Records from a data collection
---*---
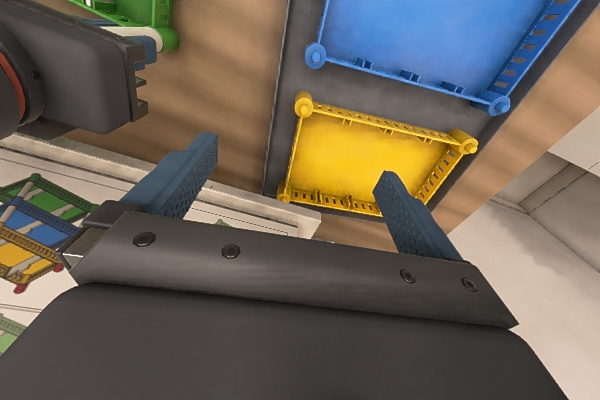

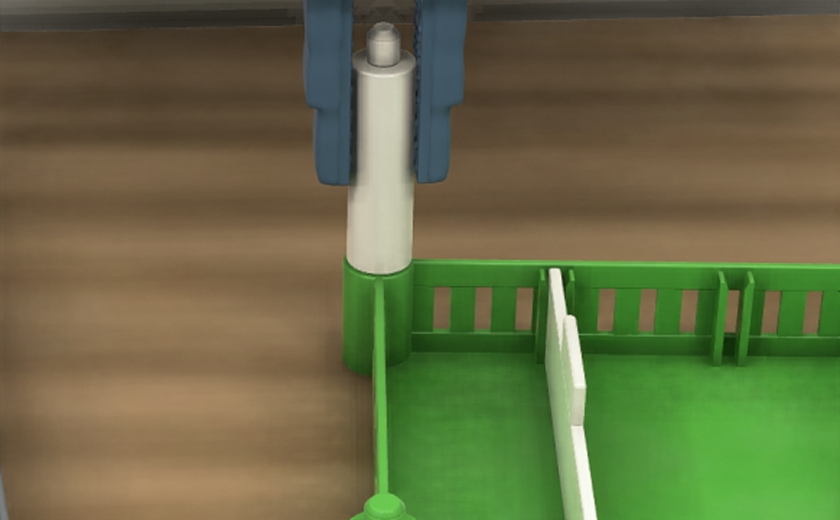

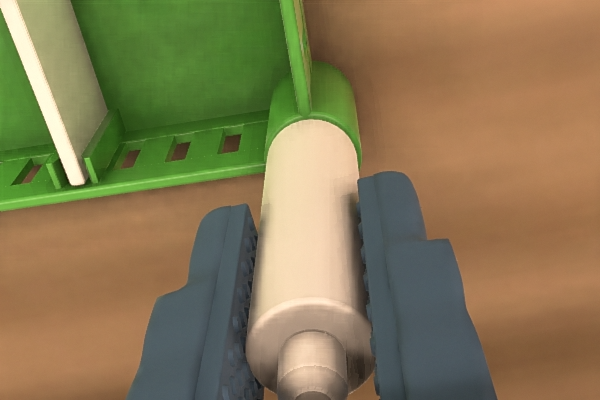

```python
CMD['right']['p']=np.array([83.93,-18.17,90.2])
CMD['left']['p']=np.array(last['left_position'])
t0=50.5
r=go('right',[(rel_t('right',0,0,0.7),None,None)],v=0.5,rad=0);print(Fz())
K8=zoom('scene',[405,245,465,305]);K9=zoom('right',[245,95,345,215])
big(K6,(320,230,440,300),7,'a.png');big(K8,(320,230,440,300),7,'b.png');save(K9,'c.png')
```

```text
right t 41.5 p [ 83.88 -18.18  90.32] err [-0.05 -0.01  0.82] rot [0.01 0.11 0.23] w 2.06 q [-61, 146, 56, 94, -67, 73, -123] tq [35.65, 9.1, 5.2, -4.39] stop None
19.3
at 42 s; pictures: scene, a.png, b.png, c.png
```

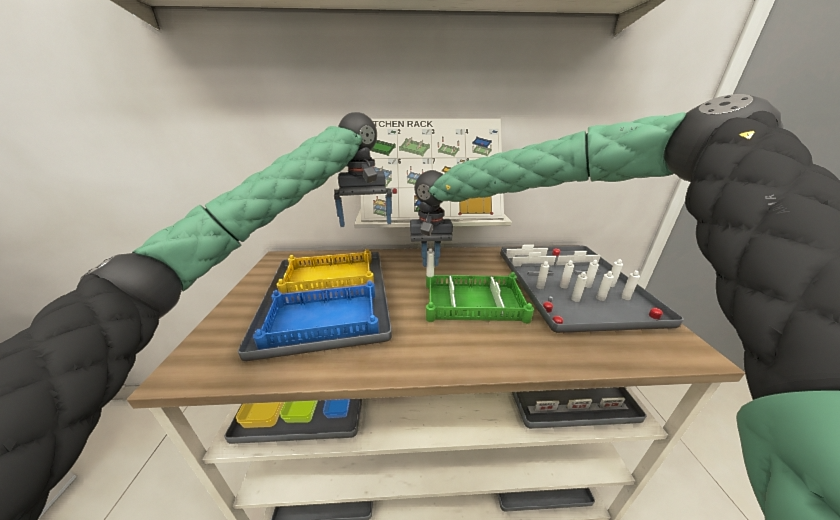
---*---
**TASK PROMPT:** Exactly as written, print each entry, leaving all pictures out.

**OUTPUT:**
```python
CMD['right']['p']=np.array([83.93,-18.17,90.2])
CMD['left']['p']=np.array(last['left_position'])
t0=50.5
r=go('right',[(rel_t('right',0,0,0.7),None,None)],v=0.5,rad=0);print(Fz())
K8=zoom('scene',[405,245,465,305]);K9=zoom('right',[245,95,345,215])
big(K6,(320,230,440,300),7,'a.png');big(K8,(320,230,440,300),7,'b.png');save(K9,'c.png')
```

```text
right t 41.5 p [ 83.88 -18.18  90.32] err [-0.05 -0.01  0.82] rot [0.01 0.11 0.23] w 2.06 q [-61, 146, 56, 94, -67, 73, -123] tq [35.65, 9.1, 5.2, -4.39] stop None
19.3
at 42 s; pictures: scene, a.png, b.png, c.png
```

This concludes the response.